5- You gave up graphic design for art. Is the opposition between these two categories: designed objects and found objects the key to what makes these two fields different? In the history of 20th-century art there are countless examples of creative pervasion between the spheres of art and design: Russian constructivists made designs, and such eminent artists as Duchamp or Warhol began as illustrators. What do you think of contemporary design and do you believe that a bi-directional flow of inspiration is possible between design and the art world?

I did not ‘give up’ graphic design for art, I failed to be a graphic designer. After my arrival in Paris in 1983, I tried to integrate ‘Grapus’, the French communist graphic design collective as one of the creative members – but they refused to accept me as such, and only proposed executionary tasks to do for them. This was my first failure in Paris and in this very difficult moment – I can call it a crisis – I had to concentrate on what really counted for me and on what I really loved to do: Collage. But I did not need to be commisioned to make a Collage – I just needed to work, therefore to be a graphic designer became obsolete, and I emancipated myself and cast my Collage work into the field of art. During times of crisis, people often need to look for role models. I read about artists – Joseph Beuys and Andy Warhol in particular. I also read about Otto Freundlich and Piet Mondrian. These were artists who had spent their lives being true to an initial idea. Their work wasn’t just about formal concerns. The best example for me was Andy Warhol.
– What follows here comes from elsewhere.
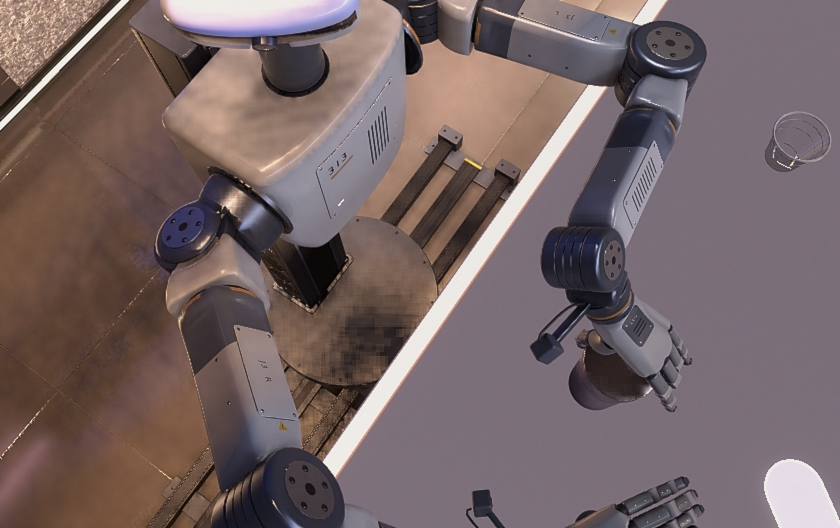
I had seen the exhibition at the Fondation Cartier, Jouy-en-Josas, “Andy Warhol System: Pub, Pop, Rock” (1990). It was then that I understood that throughout his whole life Warhol remained true to what he had been at outset. He never deviated from this initial approach, he keeped truthful to his origin of work. That is why Andy Warhol is so important to me.

6- The feature of the current issue of Elements is the “slip of the tongue,” or unintentional distortion of message; what do you think of it? Can we assume that art’s openness to this kind of ‘mistake’ makes it different from designing?
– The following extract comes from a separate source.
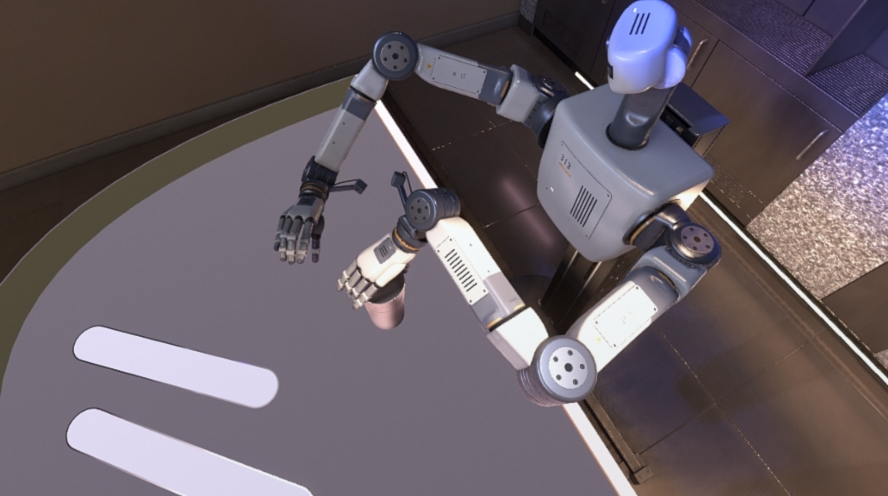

I know – that as an absolute precondition – there are many errors and lacks in my work. My first concern is not about doing a work without errors or without lacks, but about doing an artwork where errors and lacks are not important. I want to do a work which is stronger than its errors and its lacks. When a work is strong enough – if it is strong – it exists beyond these errors and lacks. And resists them, because Art is resistant – because it’s Art – it can reach, include, invite everybody to a dialogue or a confrontation from one to one. 
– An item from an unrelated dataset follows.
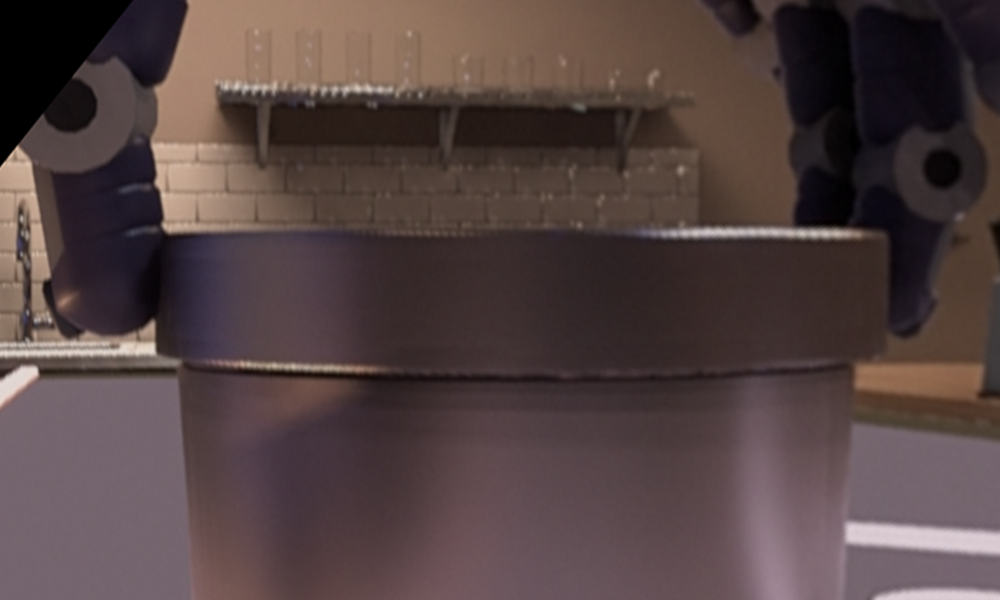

7- Your rather unconcerned attitude to material initially placed your work outside the ‘official’ system of art. This type of distance doesn’t, however, exclude seriousness along with being accountable for one’s own actions. What is, in your opinion, the best proportion between distance and seriousness, enabling the artist to be as effective as possible?

It’s to act in ‘Headlessness’ – that’s what I want. I do take seriously what I am doing, but I do not want to take myself – Me the artist – seriously. As an artist, the notion of ‘Headlessness’ – which is an absolutely positive notion – guides me and drives my work. The term Headless is shared as well by Art and Philosophy. Headless does not mean stupid, silly or without intelligence, Headless does not mean being ignorant, I am not an ignorant artist, because as an artist better not be ignorant! I am and want to be a Headless artist. I want to act in Headlessness – always. I want to make Art in Headlessness, work in a rush and with precipitation. I never want to economize myself and I know that – as the artist – I often feel stupid facing my own work, but I have to stand out for this ridiculousness. If I want to give a new form, I have to do it in Headlessness, and to produce in Headlessness means to be ridiculous and even to be “the stupid one”. I want to rush through the wall, head first, I want to make a breakthrough, I want to cut a hole or a window into the reality of today. I think that in today’s complex, cruel, incomprehensible but also graceful, beautiful and hopeful world, to be static, to “keep the level”, to be for security, for tradition, for identity will definitely lead to loss. I am for movement, for intensity, for exaggeration, I am for Headlessness, for the decision, for insistence, for the offensive, for the dream.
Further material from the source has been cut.